Waterfalls Along the East River, New York City


This is kind of cool. I love big public art projects.

From Weekend America.
If you are walking this weekend along the East River in New York City, you might notice something different: waterfalls. There are four of them as you head downstream. They range from 90 to 120 feet tall, and are made of more than 270 tons of scaffolding. One is underneath the Brooklyn Bridge.

It's New York's largest public art project since Cristo's "The Gates" two years ago in Central Park. At dawn on Thursday, the waterfalls just turned on -- no crowds, no ribbon-cutting.

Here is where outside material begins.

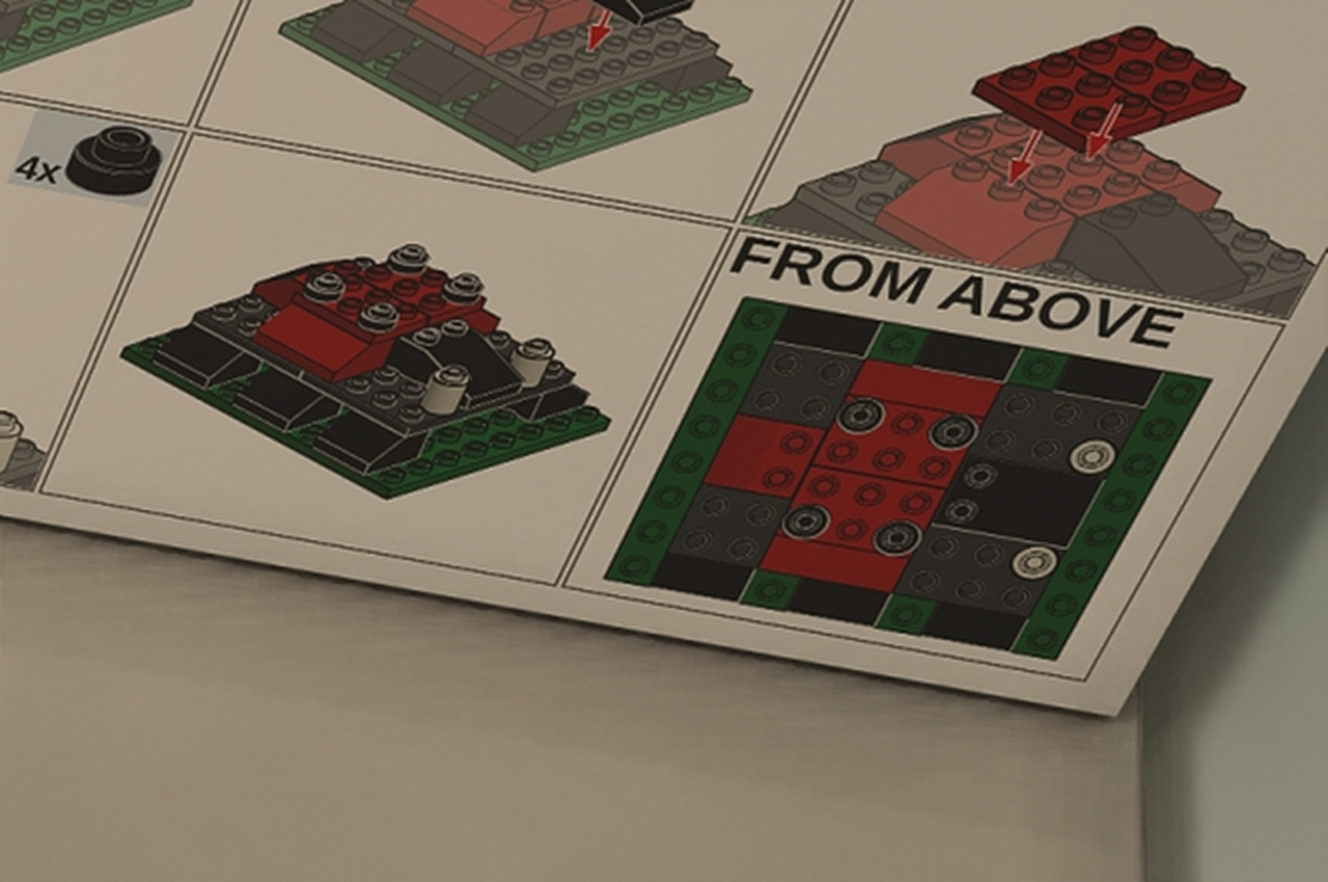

This weekend, many folks are taking them in for the first time. We wanted to get a taste of their reactions. But first we spoke with the artist himself:

Olafur Eliasson: My name is Olafur Eliasson. I am the artist who created the waterfalls here in New York.

I wanted to integrate the water into the city. I didn't want to create a feeling that the waterfall just kind of flew in and was dropped on a neutral platform like a pedestal. So that's why I worked a bit on finding these four sites, which would have a kind of a narrative or an individual story of sort.

The space around the Lower Manhattan -- between Brooklyn and Lower Manhattan and Governors Island -- that space has a history of being kind of looked across. Nobody would look at that space as a kind of positive space. Everyone looks across it and takes it for granted, almost.

When I saw a boat going through the river, and when I looked at the water, essentially, I realized that one of the elements that would add depth to this space -- one of the elements that would take it away from being a representation or a picture and make it actually three-dimensional, make it something that would take time to engage in -- is the time it takes for the water to run.

I look at it as a project, and a project is obviously like a dialogue. I say something, and then the city says something back, then I say something, or somebody else takes part in that dialogue. So I don't think that permanence or leaving the waterfalls up is necessarily any better.